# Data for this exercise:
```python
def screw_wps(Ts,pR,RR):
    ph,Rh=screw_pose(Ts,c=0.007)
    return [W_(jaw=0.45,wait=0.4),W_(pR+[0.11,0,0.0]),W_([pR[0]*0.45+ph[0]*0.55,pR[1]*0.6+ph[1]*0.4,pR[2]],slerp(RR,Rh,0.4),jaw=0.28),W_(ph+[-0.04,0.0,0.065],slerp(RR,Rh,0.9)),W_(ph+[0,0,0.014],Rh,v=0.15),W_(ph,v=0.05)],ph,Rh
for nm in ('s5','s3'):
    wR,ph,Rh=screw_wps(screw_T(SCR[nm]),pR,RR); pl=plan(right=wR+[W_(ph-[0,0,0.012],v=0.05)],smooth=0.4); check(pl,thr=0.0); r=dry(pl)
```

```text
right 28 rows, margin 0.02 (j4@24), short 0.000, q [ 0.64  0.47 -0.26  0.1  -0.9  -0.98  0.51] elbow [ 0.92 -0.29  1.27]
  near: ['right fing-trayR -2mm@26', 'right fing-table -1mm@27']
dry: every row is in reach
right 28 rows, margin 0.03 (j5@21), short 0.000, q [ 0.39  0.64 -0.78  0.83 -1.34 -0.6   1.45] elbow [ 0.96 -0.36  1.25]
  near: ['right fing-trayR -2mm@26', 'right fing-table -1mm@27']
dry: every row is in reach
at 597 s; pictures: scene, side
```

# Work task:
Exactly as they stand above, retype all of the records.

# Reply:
```python
def screw_wps(Ts,pR,RR):
    ph,Rh=screw_pose(Ts,c=0.007)
    return [W_(jaw=0.45,wait=0.4),W_(pR+[0.11,0,0.0]),W_([pR[0]*0.45+ph[0]*0.55,pR[1]*0.6+ph[1]*0.4,pR[2]],slerp(RR,Rh,0.4),jaw=0.28),W_(ph+[-0.04,0.0,0.065],slerp(RR,Rh,0.9)),W_(ph+[0,0,0.014],Rh,v=0.15),W_(ph,v=0.05)],ph,Rh
for nm in ('s5','s3'):
    wR,ph,Rh=screw_wps(screw_T(SCR[nm]),pR,RR); pl=plan(right=wR+[W_(ph-[0,0,0.012],v=0.05)],smooth=0.4); check(pl,thr=0.0); r=dry(pl)
```

```text
right 28 rows, margin 0.02 (j4@24), short 0.000, q [ 0.64  0.47 -0.26  0.1  -0.9  -0.98  0.51] elbow [ 0.92 -0.29  1.27]
  near: ['right fing-trayR -2mm@26', 'right fing-table -1mm@27']
dry: every row is in reach
right 28 rows, margin 0.03 (j5@21), short 0.000, q [ 0.39  0.64 -0.78  0.83 -1.34 -0.6   1.45] elbow [ 0.96 -0.36  1.25]
  near: ['right fing-trayR -2mm@26', 'right fing-table -1mm@27']
dry: every row is in reach
at 597 s; pictures: scene, side
```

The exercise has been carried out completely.